Du coup, le tribunal estime que la banque a fait le nécessaire en l’état du droit européen et international. Et son inscription sur la liste … n’est plus justifiée.

Deux notions fondamentales

Au passage, le tribunal s’est prononcé sur deux questions de droit plus générales

Les droits fondamentaux revendiquées par des Etats

Les juges ont répondu aussi à une question de principe – invoquée d’ailleurs comme une question préalable de recevabilité. Des Etats tiers ou les personnes morales qui en émanent peuvent-ils invoquer les protections et garanties liées aux droits fondamentaux ? Le Conseil et la Commission soutenaient que non, s’appuyant sur le fait que « un Etat est garant du respect des droits fondamentaux sur son territoire mais ne peut pas bénéficier de tels droits, et sur la procédure devant la Cour européenne des droits de l’Homme ».

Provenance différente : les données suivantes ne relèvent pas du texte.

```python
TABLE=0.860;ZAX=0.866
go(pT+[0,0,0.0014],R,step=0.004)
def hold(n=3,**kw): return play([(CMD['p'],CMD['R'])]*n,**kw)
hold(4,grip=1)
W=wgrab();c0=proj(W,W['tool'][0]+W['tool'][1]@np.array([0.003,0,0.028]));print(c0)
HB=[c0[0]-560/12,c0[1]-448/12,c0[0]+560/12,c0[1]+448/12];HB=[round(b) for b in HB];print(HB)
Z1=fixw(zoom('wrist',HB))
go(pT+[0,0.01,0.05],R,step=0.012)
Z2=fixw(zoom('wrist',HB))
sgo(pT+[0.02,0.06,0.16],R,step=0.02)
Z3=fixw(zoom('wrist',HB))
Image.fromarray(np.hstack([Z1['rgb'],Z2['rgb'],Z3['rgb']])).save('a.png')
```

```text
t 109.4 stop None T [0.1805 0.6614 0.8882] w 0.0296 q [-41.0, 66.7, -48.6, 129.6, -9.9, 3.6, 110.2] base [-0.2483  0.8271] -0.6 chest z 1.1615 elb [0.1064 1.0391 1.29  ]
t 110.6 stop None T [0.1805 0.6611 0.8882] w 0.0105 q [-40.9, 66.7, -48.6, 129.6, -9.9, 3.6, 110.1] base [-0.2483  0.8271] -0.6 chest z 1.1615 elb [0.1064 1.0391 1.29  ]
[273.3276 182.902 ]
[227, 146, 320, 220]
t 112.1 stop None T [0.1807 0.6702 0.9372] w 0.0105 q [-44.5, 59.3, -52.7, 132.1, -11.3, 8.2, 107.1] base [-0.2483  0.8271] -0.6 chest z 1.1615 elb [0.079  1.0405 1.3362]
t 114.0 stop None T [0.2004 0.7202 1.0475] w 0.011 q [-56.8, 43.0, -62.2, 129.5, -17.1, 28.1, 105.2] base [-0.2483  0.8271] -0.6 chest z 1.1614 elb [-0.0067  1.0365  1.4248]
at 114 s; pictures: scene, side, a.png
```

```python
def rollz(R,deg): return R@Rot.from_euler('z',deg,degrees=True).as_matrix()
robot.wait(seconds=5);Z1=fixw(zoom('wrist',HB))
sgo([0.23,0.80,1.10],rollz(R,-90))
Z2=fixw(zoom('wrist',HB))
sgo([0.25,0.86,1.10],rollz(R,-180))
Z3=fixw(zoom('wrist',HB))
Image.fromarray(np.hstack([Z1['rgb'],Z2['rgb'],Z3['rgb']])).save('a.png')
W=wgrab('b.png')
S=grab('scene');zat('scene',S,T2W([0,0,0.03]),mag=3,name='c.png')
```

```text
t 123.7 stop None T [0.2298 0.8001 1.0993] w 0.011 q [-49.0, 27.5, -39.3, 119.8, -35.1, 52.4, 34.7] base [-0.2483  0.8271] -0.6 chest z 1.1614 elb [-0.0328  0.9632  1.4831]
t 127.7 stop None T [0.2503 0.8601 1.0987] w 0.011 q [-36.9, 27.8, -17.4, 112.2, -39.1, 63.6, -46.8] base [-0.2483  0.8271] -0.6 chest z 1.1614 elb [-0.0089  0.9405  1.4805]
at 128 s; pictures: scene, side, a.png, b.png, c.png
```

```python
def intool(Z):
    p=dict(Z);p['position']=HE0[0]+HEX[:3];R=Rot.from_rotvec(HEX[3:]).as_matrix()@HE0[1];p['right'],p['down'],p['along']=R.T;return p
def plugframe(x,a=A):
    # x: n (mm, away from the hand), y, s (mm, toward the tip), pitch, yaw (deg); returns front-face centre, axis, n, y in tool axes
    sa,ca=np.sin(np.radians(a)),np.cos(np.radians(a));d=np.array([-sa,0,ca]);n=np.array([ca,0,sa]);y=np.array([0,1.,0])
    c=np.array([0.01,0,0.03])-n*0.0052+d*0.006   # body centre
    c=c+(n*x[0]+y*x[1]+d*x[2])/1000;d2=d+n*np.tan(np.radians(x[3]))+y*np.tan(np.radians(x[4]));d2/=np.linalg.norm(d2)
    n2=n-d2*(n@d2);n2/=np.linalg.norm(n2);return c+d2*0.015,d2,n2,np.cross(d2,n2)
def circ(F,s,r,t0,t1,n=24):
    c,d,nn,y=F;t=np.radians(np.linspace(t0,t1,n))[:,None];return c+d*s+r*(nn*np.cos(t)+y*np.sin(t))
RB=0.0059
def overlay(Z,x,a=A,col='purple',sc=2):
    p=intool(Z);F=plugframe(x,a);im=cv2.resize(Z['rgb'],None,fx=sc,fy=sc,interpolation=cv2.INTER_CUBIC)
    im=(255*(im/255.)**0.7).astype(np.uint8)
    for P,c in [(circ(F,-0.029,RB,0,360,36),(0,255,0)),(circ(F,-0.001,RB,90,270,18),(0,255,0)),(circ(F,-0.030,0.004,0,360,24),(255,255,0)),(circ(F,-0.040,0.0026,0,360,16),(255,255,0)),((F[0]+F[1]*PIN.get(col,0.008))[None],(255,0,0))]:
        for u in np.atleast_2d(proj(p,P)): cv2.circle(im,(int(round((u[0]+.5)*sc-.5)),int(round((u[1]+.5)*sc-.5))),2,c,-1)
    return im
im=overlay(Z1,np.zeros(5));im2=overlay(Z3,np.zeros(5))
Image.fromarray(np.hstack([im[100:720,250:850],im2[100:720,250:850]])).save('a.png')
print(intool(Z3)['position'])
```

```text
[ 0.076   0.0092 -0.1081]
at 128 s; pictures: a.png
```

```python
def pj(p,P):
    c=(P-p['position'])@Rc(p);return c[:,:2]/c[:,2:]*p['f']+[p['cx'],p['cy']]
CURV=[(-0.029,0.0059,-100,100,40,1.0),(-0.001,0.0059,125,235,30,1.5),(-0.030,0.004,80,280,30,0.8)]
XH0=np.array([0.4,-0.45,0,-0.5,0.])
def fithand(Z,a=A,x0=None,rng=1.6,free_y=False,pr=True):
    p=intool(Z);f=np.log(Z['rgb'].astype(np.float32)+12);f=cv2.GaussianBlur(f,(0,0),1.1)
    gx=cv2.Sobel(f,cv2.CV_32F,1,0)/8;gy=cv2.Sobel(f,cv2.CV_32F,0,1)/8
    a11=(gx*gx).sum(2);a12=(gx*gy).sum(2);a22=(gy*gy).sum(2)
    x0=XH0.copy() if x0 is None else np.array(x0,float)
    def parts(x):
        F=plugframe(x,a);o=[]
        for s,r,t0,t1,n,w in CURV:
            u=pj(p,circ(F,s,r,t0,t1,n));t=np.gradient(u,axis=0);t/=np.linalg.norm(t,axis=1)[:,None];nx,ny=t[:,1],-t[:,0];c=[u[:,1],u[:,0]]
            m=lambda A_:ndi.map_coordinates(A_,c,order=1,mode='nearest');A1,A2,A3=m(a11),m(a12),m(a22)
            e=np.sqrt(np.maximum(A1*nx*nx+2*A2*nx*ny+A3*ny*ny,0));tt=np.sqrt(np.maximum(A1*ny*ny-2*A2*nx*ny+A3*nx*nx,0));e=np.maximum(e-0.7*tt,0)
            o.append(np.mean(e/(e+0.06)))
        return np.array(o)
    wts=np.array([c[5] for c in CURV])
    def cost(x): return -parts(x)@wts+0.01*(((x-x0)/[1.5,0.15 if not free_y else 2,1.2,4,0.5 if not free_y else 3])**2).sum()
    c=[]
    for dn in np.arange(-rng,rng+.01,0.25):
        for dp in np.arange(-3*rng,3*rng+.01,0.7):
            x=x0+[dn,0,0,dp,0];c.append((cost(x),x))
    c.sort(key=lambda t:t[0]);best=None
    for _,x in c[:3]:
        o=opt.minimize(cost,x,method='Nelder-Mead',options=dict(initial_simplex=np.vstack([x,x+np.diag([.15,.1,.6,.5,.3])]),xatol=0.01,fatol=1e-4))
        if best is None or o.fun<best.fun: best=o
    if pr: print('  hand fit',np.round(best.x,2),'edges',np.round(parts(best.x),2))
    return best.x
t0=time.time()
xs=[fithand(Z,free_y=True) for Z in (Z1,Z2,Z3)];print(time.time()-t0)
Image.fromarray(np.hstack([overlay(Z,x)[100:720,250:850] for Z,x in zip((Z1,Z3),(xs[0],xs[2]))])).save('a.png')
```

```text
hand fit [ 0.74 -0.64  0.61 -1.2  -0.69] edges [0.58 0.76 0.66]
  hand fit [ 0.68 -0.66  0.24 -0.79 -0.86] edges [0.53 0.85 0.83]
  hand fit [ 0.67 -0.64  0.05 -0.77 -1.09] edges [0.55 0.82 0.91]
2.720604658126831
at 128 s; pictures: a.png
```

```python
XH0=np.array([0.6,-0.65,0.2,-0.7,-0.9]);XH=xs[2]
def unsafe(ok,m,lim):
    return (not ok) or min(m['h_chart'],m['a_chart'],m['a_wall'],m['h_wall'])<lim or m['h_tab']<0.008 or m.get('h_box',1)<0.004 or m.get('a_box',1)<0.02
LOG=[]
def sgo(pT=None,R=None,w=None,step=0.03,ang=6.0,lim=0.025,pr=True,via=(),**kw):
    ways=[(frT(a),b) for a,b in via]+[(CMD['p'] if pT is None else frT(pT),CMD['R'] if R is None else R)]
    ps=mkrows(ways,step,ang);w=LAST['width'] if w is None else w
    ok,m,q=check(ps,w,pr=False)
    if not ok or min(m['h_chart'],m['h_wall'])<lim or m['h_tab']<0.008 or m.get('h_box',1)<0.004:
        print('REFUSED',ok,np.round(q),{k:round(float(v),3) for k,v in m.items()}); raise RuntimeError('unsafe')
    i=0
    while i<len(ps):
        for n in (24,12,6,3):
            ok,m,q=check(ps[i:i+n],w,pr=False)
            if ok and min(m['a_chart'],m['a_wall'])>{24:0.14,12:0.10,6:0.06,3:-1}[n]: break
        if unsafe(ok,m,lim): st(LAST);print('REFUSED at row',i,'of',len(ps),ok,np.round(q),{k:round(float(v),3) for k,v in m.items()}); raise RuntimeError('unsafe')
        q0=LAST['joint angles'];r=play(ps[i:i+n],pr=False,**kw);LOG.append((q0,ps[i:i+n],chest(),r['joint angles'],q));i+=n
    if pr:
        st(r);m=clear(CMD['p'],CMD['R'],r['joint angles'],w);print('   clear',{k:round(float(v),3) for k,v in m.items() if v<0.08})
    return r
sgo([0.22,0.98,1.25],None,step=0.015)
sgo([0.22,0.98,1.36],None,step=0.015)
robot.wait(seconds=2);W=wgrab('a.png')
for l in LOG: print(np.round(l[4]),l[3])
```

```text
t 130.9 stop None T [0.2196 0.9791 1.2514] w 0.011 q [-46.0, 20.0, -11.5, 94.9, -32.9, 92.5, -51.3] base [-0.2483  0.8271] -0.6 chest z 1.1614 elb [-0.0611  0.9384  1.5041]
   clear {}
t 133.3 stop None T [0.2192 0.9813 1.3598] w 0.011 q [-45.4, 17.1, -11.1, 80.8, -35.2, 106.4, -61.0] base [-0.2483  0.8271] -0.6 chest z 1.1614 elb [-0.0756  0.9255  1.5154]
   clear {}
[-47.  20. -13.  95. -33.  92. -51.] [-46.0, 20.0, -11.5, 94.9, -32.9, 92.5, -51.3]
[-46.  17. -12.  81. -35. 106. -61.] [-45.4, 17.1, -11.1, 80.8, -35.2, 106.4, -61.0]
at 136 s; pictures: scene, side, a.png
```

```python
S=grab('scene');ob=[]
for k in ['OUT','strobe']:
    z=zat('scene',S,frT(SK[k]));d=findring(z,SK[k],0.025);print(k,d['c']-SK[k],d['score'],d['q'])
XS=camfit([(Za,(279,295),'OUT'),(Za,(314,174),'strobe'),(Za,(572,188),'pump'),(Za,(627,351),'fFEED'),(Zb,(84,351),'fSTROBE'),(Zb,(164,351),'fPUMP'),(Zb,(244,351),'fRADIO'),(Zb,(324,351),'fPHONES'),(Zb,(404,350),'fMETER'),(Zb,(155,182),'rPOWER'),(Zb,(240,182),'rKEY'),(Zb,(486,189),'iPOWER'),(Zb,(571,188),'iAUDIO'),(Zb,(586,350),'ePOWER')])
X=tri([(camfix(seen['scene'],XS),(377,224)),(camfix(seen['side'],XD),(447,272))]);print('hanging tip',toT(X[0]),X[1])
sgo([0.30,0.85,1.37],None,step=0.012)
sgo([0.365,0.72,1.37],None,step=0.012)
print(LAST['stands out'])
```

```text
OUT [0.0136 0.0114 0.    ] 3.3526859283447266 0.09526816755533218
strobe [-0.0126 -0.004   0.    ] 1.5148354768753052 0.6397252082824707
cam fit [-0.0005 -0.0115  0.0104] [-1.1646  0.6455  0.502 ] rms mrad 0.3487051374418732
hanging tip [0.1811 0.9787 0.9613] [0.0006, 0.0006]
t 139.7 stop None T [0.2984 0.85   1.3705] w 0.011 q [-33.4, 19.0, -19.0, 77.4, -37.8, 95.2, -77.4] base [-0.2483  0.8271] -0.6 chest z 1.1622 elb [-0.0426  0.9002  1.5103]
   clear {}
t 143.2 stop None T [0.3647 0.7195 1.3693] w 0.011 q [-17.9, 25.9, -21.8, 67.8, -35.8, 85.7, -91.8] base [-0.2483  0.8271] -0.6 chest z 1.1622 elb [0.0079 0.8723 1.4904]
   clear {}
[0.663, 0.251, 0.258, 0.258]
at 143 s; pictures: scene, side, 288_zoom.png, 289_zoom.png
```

Les juges ont invalidé cet argument. « Le droit de l’Union ne comporte pas de règle empêchant des personnes morales qui sont des émanations des États tiers d’invoquer à leur profit les protections et garanties liées aux droits fondamentaux. Ces mêmes droits peuvent donc être invoqués devant le juge de l’Union pour autant qu’ils soient compatibles avec leur qualité de personne morale ».

De surcroit, le fait que la banque soit « une émanation de l’État iranien en raison de la participation de ce dernier à son capital » n’est pas suffisante. D’une part, « la participation en cause n’est que minoritaire » ; d’autre part, « elle n’implique pas, à elle seule, que la requérante participe à l’exercice de la puissance publique ou gère un service public ».

Les cables Wikileaks

Le banque iranienne invoquait à son appui des câbles diplomatiques révélés par Wikileaks faisant état de pressions qu’auraient subi notamment le Royaume-Uni de la part des USA. Le Tribunal a reconnu qu’ils pouvaient valablement être invoqués, sans en reconnaître pour autant l’exactitude (« à la supposer établie »). Car, pour lui, la circonstance d’éventuelles pressions diplomatique « n’implique pas, à elle seule, que ces mêmes pressions aient affecté les actes attaqués ».

Nicolas Gros-Verheyde

Rédacteur en chef du site B2. Diplômé en droit européen de l'université Paris I Pantheon Sorbonne et auditeur 65e session IHEDN (Institut des hautes études de la défense nationale. Journaliste depuis 1989, fonde B2 - Bruxelles2 en 2008. Correspondant UE/OTAN à Bruxelles pour Sud-Ouest (auparavant Ouest-France et France-Soir).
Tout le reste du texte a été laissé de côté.